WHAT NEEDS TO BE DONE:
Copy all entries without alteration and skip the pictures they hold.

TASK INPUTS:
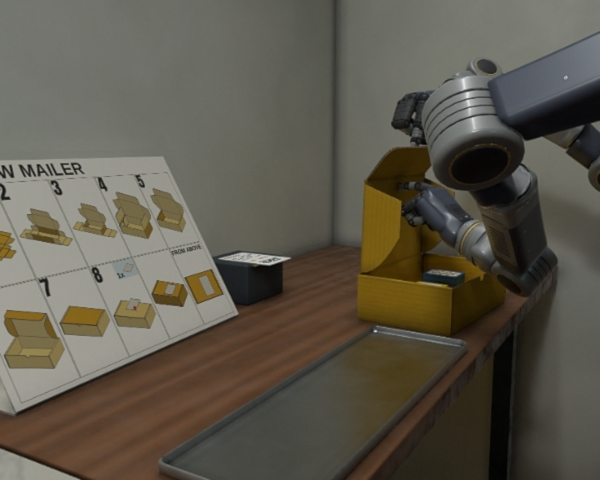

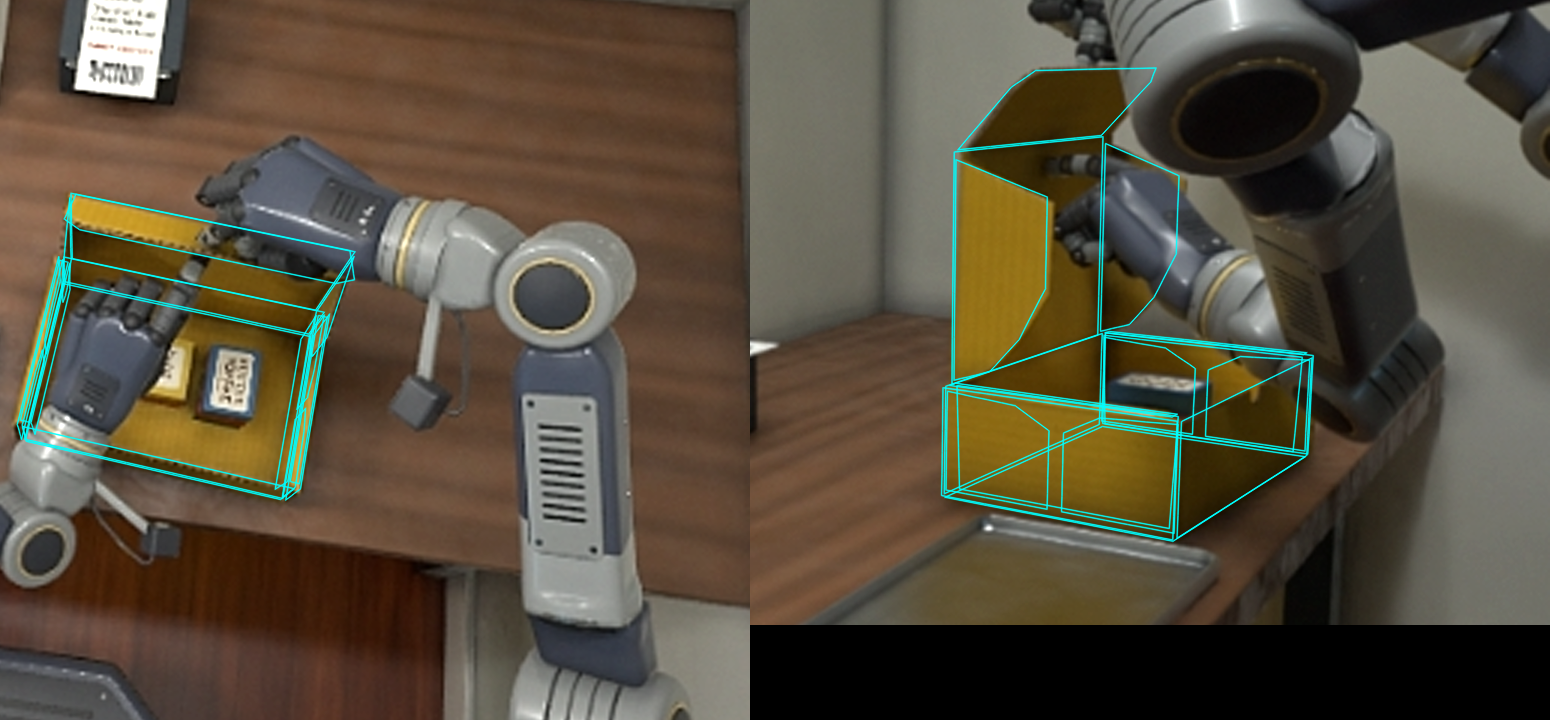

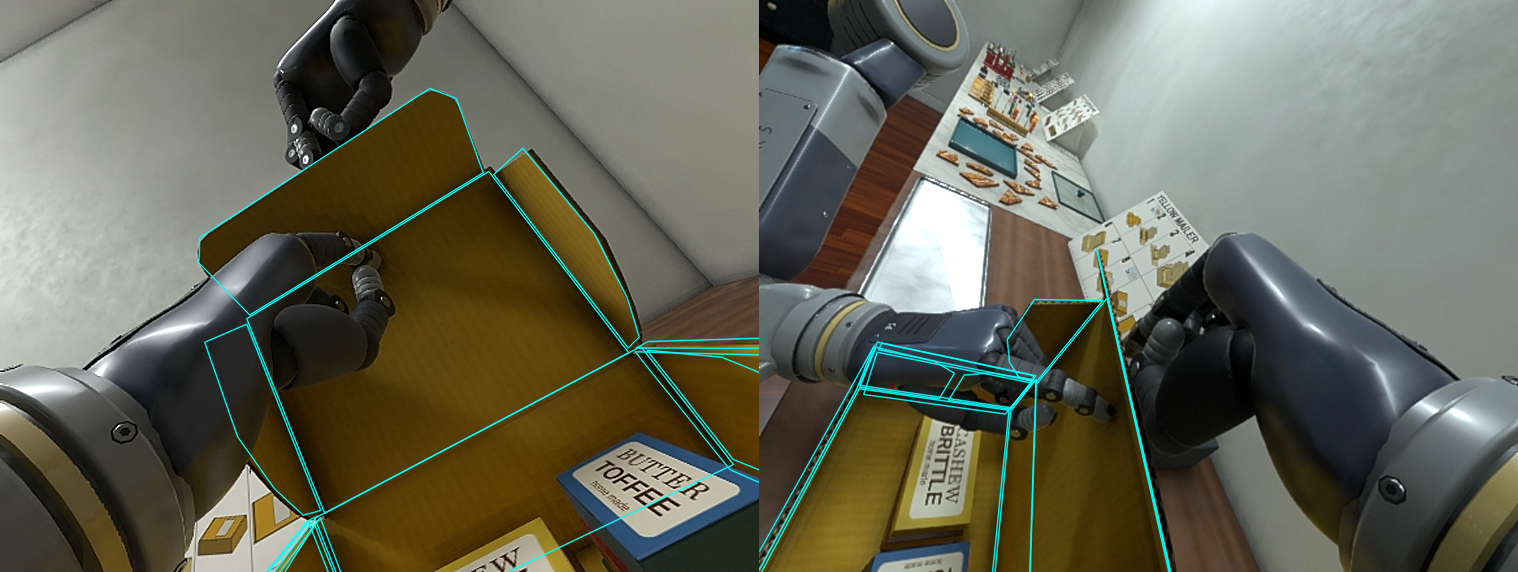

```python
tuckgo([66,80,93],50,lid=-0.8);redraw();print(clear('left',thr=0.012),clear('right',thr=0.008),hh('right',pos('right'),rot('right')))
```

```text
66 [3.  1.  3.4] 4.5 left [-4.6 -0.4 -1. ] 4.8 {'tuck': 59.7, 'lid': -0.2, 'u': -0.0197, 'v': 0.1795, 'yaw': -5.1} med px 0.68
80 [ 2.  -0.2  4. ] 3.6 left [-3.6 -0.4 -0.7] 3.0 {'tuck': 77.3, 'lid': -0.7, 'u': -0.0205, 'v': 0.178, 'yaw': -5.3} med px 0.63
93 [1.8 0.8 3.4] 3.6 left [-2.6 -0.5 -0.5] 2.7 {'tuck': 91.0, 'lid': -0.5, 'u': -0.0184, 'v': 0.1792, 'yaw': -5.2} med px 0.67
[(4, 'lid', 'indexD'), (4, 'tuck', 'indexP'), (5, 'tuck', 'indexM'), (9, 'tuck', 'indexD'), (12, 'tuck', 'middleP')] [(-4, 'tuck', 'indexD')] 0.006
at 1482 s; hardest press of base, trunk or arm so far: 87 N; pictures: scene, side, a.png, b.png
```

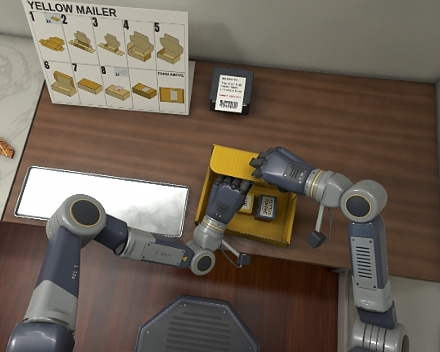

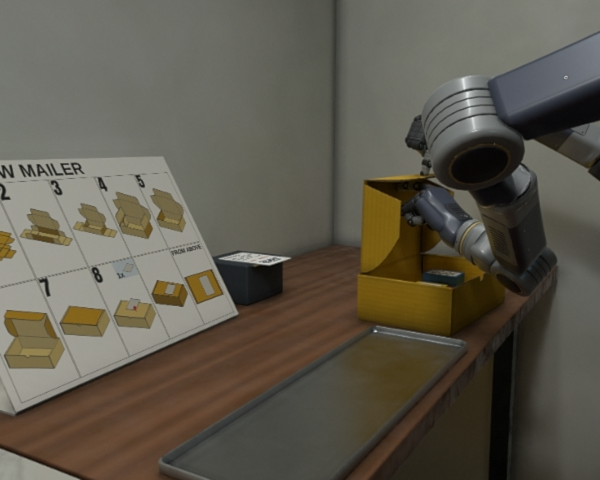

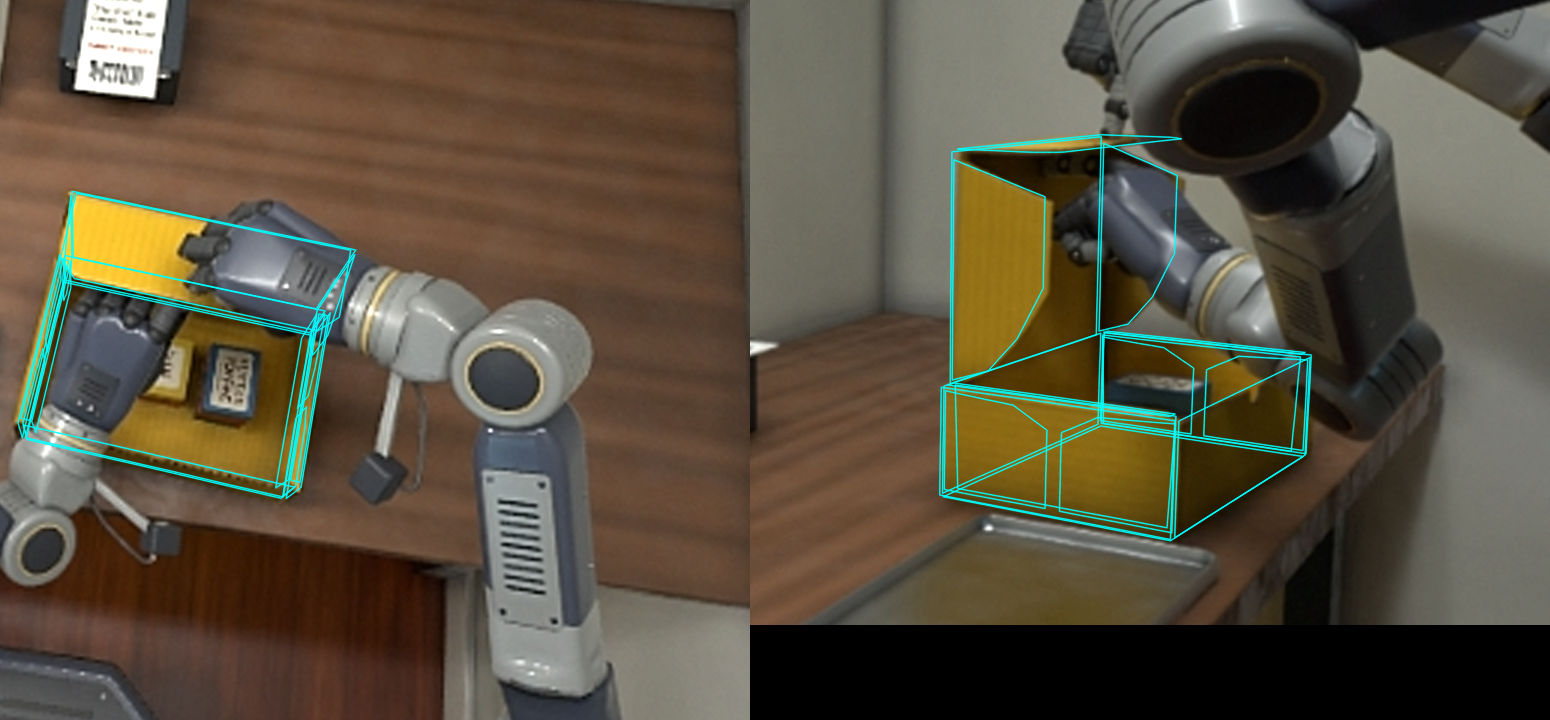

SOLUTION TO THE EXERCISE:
```python
tuckgo([66,80,93],50,lid=-0.8);redraw();print(clear('left',thr=0.012),clear('right',thr=0.008),hh('right',pos('right'),rot('right')))
```

```text
66 [3.  1.  3.4] 4.5 left [-4.6 -0.4 -1. ] 4.8 {'tuck': 59.7, 'lid': -0.2, 'u': -0.0197, 'v': 0.1795, 'yaw': -5.1} med px 0.68
80 [ 2.  -0.2  4. ] 3.6 left [-3.6 -0.4 -0.7] 3.0 {'tuck': 77.3, 'lid': -0.7, 'u': -0.0205, 'v': 0.178, 'yaw': -5.3} med px 0.63
93 [1.8 0.8 3.4] 3.6 left [-2.6 -0.5 -0.5] 2.7 {'tuck': 91.0, 'lid': -0.5, 'u': -0.0184, 'v': 0.1792, 'yaw': -5.2} med px 0.67
[(4, 'lid', 'indexD'), (4, 'tuck', 'indexP'), (5, 'tuck', 'indexM'), (9, 'tuck', 'indexD'), (12, 'tuck', 'middleP')] [(-4, 'tuck', 'indexD')] 0.006
at 1482 s; hardest press of base, trunk or arm so far: 87 N; pictures: scene, side, a.png, b.png
```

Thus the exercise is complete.